Figure 2. Expression of conserved dental genes is maintained from embryonic development to replacement.

(A) In situ hybridization (ISH) showing the expression of SHH, PITX2, NOTCH1, and LEF1 at various indicated developmental stages (24, 28, and 48 dpo) in developing mandibular acrodont teeth. The positive signal is false-colored to enhance visibility. Insets at 48 dpo show high magnifications of the SDL region indicated by black outlines. Black arrowheads indicate the expression of PITX2 and LEF1 in both the primary DL (24 dpo) and SDL (48 dpo).
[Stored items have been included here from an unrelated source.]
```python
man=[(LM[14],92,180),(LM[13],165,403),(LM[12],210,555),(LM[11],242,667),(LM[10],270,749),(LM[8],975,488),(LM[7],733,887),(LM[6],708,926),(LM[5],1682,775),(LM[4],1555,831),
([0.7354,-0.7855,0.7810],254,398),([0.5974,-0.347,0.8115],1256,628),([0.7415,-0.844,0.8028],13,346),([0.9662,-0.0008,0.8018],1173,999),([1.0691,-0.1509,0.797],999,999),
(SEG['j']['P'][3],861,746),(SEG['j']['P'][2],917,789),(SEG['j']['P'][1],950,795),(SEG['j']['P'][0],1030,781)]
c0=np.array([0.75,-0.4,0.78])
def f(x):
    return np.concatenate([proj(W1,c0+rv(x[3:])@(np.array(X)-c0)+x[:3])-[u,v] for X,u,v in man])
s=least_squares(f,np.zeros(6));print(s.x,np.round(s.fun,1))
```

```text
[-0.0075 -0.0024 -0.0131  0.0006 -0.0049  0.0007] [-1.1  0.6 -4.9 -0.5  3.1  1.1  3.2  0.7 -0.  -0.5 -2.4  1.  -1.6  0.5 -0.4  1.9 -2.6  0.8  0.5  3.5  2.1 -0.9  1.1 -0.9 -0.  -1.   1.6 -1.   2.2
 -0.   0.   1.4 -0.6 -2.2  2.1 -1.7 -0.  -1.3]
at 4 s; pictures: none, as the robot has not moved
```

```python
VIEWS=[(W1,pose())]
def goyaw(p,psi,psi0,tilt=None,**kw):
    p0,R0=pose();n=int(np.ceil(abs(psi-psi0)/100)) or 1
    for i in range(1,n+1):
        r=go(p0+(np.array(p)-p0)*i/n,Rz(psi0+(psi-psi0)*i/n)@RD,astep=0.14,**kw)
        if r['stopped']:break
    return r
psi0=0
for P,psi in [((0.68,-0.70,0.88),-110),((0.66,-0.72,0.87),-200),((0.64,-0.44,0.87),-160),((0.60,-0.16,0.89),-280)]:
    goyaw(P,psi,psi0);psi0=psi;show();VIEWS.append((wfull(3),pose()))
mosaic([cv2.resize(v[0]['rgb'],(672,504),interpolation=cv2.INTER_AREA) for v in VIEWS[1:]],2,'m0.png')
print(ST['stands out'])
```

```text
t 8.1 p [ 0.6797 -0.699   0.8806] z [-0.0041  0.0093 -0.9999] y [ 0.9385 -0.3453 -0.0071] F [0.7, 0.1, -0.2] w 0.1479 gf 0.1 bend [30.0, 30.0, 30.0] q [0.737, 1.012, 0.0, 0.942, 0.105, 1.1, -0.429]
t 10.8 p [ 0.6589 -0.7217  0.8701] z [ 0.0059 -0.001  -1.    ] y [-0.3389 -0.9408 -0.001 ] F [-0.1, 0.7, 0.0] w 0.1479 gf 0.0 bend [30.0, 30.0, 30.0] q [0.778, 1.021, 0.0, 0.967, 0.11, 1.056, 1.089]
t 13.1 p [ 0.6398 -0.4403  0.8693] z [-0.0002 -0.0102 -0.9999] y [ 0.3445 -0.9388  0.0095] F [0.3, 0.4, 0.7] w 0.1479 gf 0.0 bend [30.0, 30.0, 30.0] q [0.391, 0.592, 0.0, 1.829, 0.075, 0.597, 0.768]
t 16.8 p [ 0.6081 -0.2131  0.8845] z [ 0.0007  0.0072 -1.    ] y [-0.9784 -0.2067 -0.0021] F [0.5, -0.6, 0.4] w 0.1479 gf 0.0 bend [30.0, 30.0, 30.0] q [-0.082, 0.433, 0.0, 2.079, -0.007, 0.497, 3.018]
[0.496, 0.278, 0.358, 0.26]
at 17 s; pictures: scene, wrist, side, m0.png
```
Black arrows indicate the expression of NOTCH1 in the OE, and red arrows show the expression of SHH in the inner enamel epithelium of both vestigial and functional teeth. (B) PCNA immunohistochemistry (IHC) and TUNEL apoptotic assay (left panels; red staining), SOX2 IHC (middle panel; red staining), or PITX2 and LEF1 ISH (right panels) in parallel sections of pleurodont (top panels) and acrodont (bottom) SDL in juvenile bearded dragon (<1 year old). Arrowheads and asterisks indicate focal or absent expression in the SDL tip of pleurodont teeth, respectively. Arrows show positive apoptotic cells in mesenchymal tissues. (C) BrdU IHC (green) in pleurodont (top panel) and acrodont (bottom) SDL in adult bearded dragon (>2 years old) following a 7 day BrdU pulse. The epithelium-mesenchyme junction is indicated by black or white dashed lines in all panels (A–C), and cell nuclei are counterstained with DAPI (blue staining) in IHC and TUNEL experiments (B, C). Scale bars: 100 μm.